The situation in Indiana is upsetting for a lot of reasons. First among them is the overt discrimination against LGBT individuals the so-called Religious Freedom Restoration Act, as currently written, will protect under the law. And a close second is the utter venality displayed by Indiana Governor Mike Pence.

In the photograph taken of Pence at the bill’s private signing ceremony, he is surrounded by various religious figures, and some activists well known to the LGBT community in Indiana. Micah Clark, standing behind and to the left of the governor, has claimed publicly that homosexuality is a “disorder” that can be treated. Curt Smith, directly behind the governor, has equated gayness with bestiality and helped to write the bill the governor was signing. Eric Miller, to the right, was the man behind a flyer claiming falsely that if same-sex marriage was allowed in Indiana, religious figures might be imprisoned for preaching against homosexuality.

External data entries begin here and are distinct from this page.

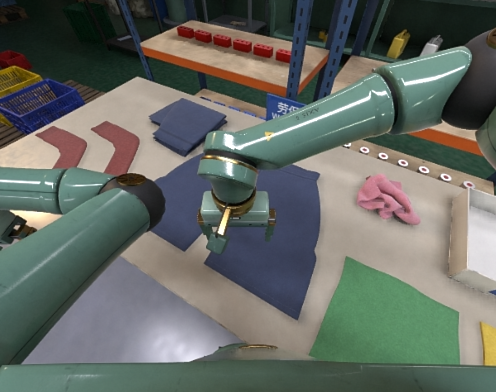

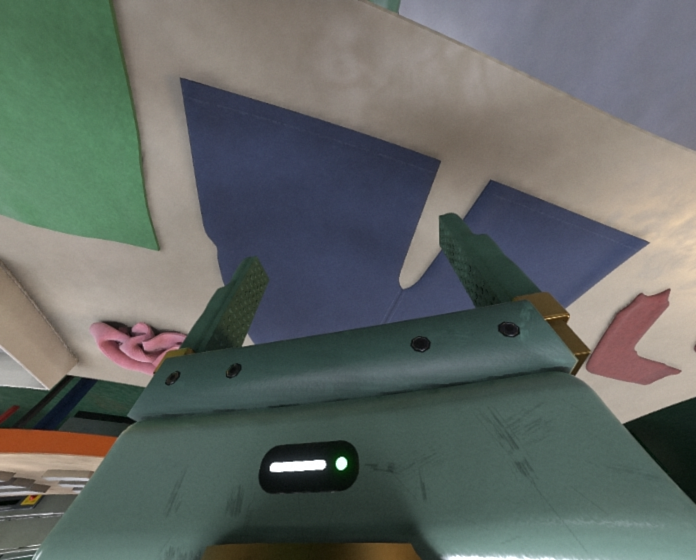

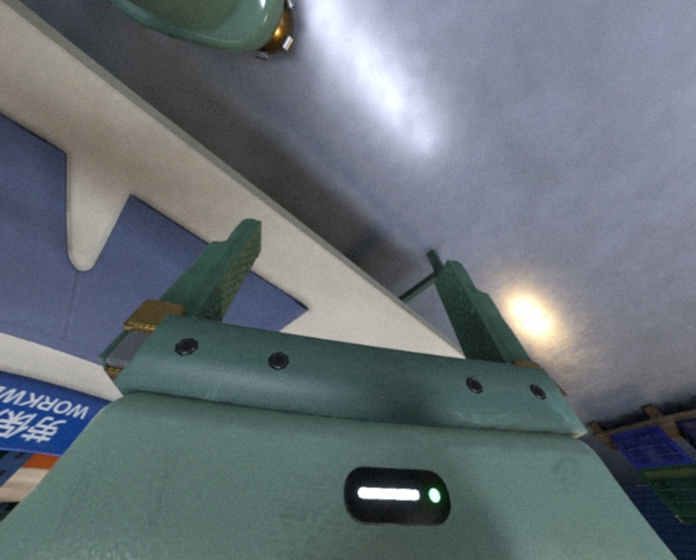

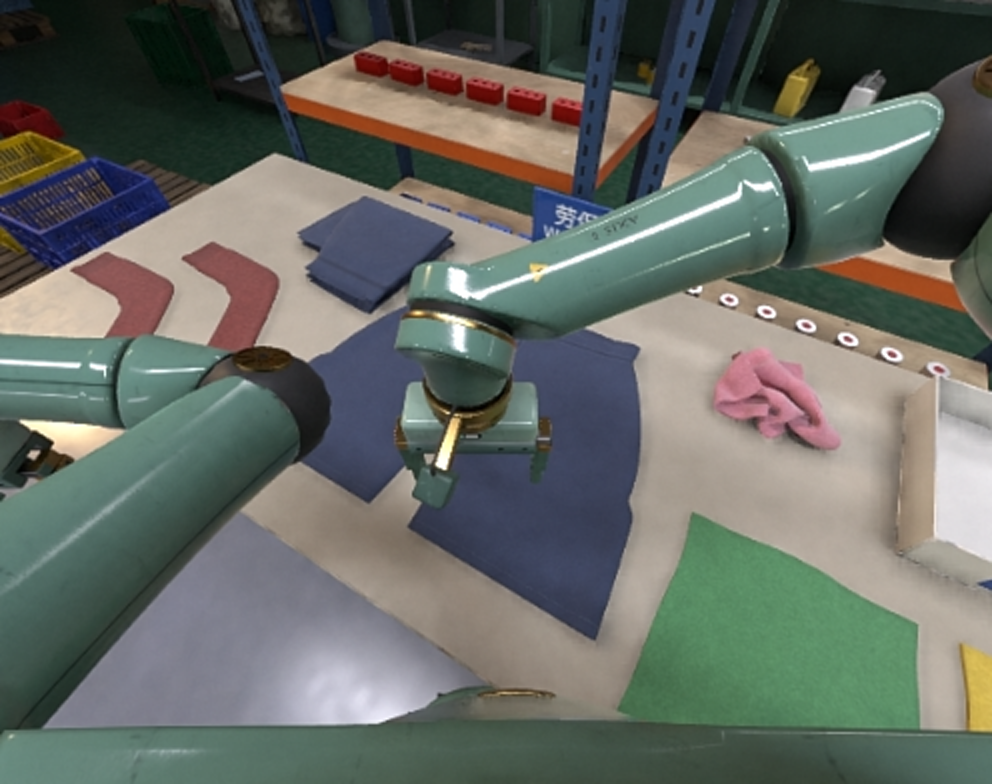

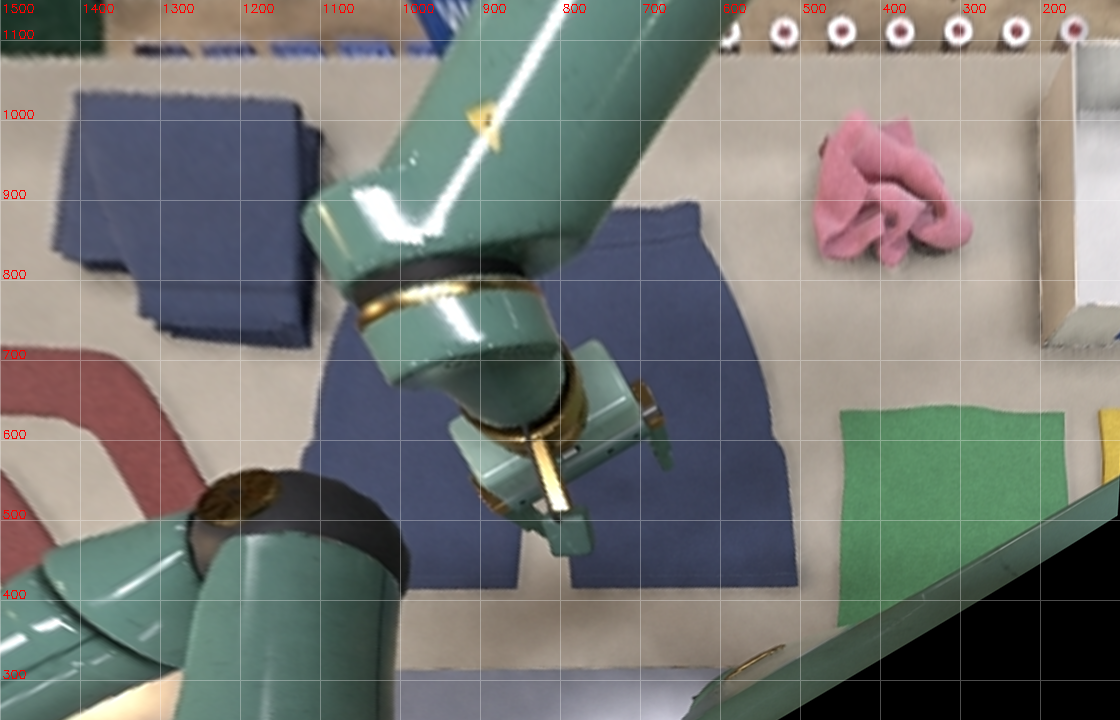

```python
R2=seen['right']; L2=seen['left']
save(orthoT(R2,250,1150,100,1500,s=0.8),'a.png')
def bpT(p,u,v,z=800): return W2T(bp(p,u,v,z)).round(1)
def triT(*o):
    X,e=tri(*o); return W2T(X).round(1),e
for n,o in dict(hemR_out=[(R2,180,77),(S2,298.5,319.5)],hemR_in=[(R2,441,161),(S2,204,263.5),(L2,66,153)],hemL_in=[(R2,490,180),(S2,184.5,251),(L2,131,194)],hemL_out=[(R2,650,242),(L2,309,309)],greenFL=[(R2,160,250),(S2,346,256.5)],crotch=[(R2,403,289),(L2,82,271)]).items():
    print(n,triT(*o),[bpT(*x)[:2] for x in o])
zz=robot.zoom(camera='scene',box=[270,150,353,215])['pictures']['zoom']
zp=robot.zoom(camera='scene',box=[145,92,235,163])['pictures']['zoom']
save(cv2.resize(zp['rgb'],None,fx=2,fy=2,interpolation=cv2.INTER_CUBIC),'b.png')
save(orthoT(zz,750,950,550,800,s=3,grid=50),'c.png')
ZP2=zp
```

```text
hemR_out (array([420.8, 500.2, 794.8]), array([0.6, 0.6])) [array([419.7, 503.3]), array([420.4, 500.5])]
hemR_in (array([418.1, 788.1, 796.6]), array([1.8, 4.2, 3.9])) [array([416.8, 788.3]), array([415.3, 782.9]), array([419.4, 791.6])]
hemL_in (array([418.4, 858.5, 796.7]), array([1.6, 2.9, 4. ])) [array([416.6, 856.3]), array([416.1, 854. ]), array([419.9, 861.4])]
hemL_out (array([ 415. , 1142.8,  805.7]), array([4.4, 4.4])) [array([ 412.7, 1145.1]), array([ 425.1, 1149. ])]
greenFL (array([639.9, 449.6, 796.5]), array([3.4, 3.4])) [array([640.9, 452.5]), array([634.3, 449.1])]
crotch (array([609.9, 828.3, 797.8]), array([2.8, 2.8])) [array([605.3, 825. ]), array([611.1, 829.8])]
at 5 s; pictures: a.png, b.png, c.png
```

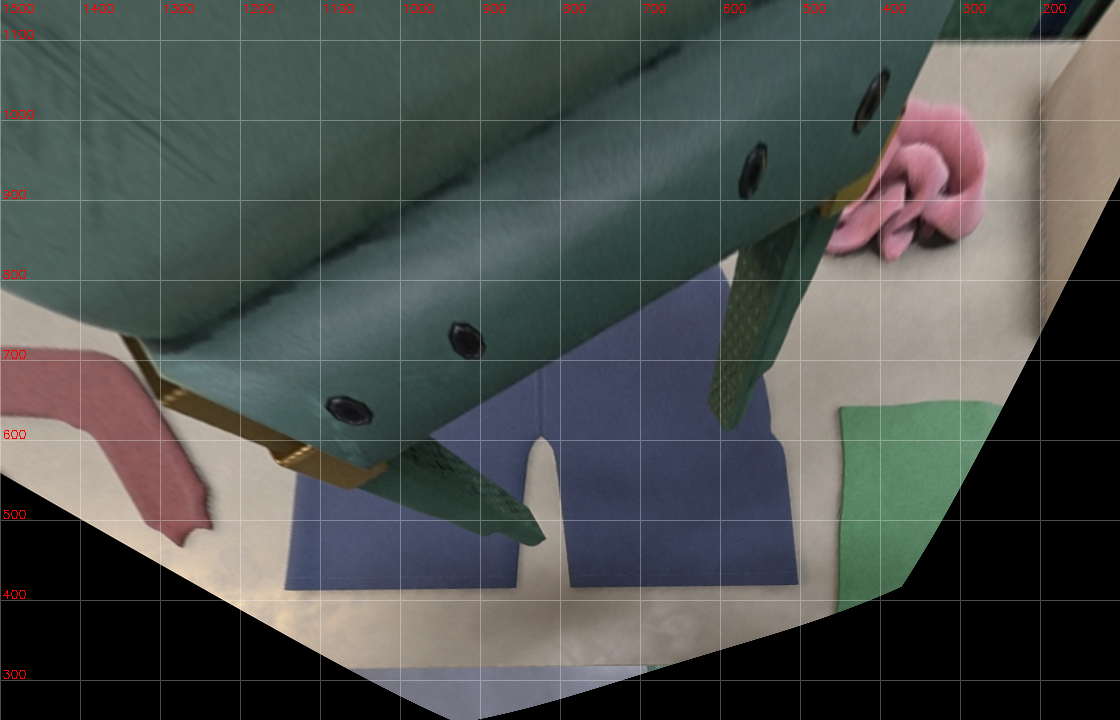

Again, this was a closed ceremony, and one has to presume that the governor had knowledge of who would be there. These are people that the governor is close to, who in at least one case helped to write the bill, and in two other cases have taken public stances against LGBT individuals. I take that back — publicly they might state that they love “the homosexuals” but hate their “sin”, a distinction as infuriating as it is dunderheaded.

This goes back at least a quarter of a century. Or, it was on already on fire when I arrived.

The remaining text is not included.